The Braze connection: subscribers with churn_probability_score > 0.70 are added to a "Win-Back" Braze segment via the Braze API each morning after the scoring pipeline completes. The integration uses Braze's REST API /users/track endpoint with a daily Cloud Scheduler trigger. The spec includes the feature set used for scoring (17 features, including title completion rate, days since first stream, segment transitions over 60 days, and subscription tier change history) and a model evaluation plan with a held-out test set.
/wire:custom-validate churn_prediction_model 01-summit-content-analytics → PASS
/wire:custom-review churn_prediction_model 01-summit-content-analytics
→ Approved by VP Engineering and Head of Data
→ Decision: churn_probability threshold for Braze trigger set at 0.70
(reviewed against false-positive rate at multiple thresholds; 0.70 was
the lowest threshold that kept campaign send volume within budget)
Step 6 — Status check mid-engagement
With five of six artifacts in progress, /wire:status gives a clean picture of where the engagement stands:
/wire:status 01-summit-content-analytics
Release: 01-summit-content-analytics (custom)

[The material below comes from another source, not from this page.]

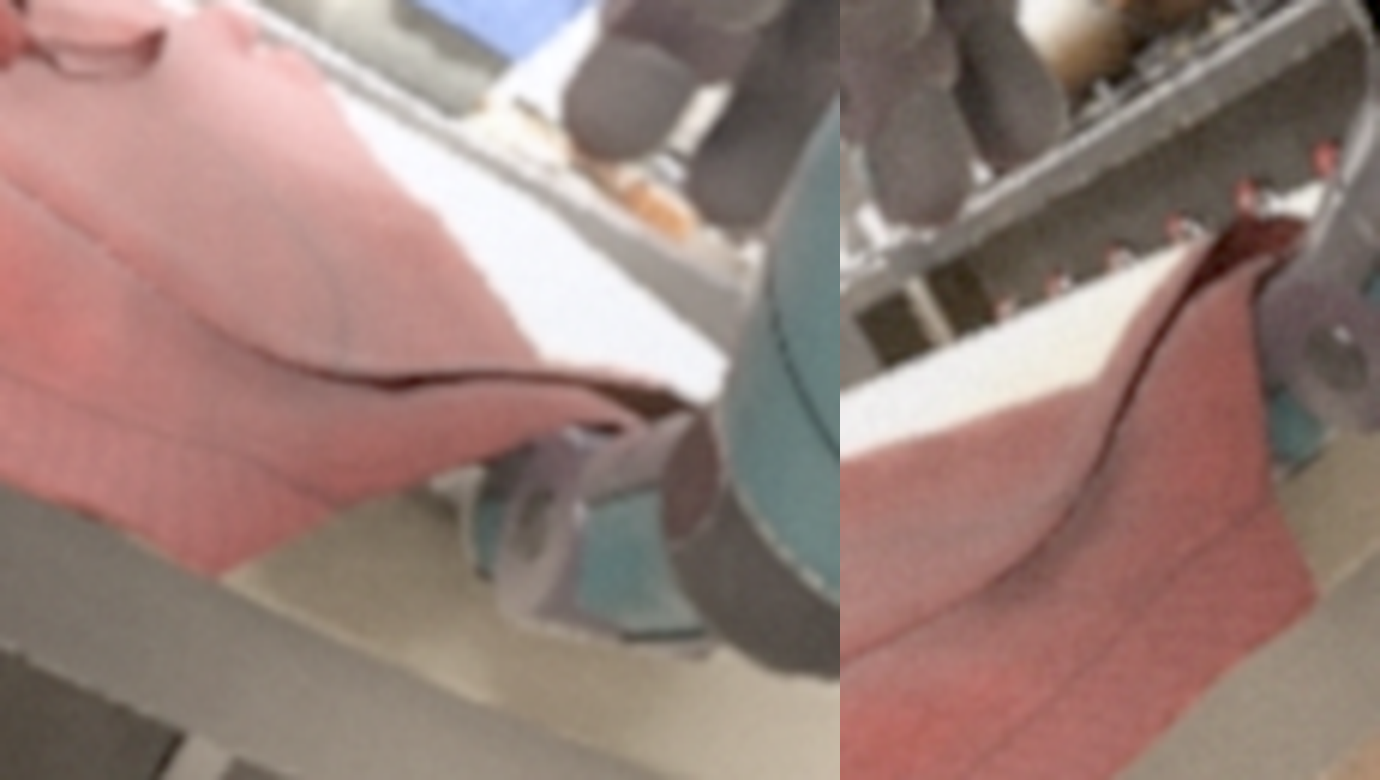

Client: Summit Digital Media
Artifacts
[x] content_performance_audit approved 2026-06-04
[x] audience_segmentation_design approved 2026-06-06
[x] dbt_segmentation_models approved 2026-06-09
[x] churn_prediction_model approved 2026-06-10
[ ] looker_dashboards in_progress
[ ] deployment_runbook not_started
Open decisions: 3
D-1: Onboarding completion flow treated as priority dependency
D-2: Lost segment capped at 180 days
D-3: Braze trigger threshold at churn_probability 0.70
Next action: complete looker_dashboards generate → validate → review, then
generate deployment_runbook
What was produced
| Artefact | Format |
|---|---|
| Content performance audit | artifacts/content_performance_audit.md — catalogue analysis, retention correlations |
| Audience segmentation design | artifacts/audience_segmentation_design.md — RFM framework, 5 segment definitions |
| dbt segmentation models | 3 SQL models: stg_subscriptions__events, subscriber_rfm_fct, subscriber_segment_current |
| Churn prediction model spec | artifacts/churn_prediction_model.md — Vertex AI config, feature set, Braze integration |
| Looker dashboards | Content performance dashboard + subscriber health dashboard |
| Deployment runbook | Step-by-step runbook: BigQuery, dbt Cloud, Vertex AI pipeline, Braze sync |
decisions.md | 3 decisions recorded — onboarding priority, segment boundary, Braze threshold |
The custom release type produced a coherent, tracked engagement from a set of deliverables that spans four different technical domains. Wire's infrastructure — status tracking, the decisions log, agent routing, and the review gates — held regardless of how bespoke the artifacts were. The SoW defined the shape of the work; Wire managed the lifecycle.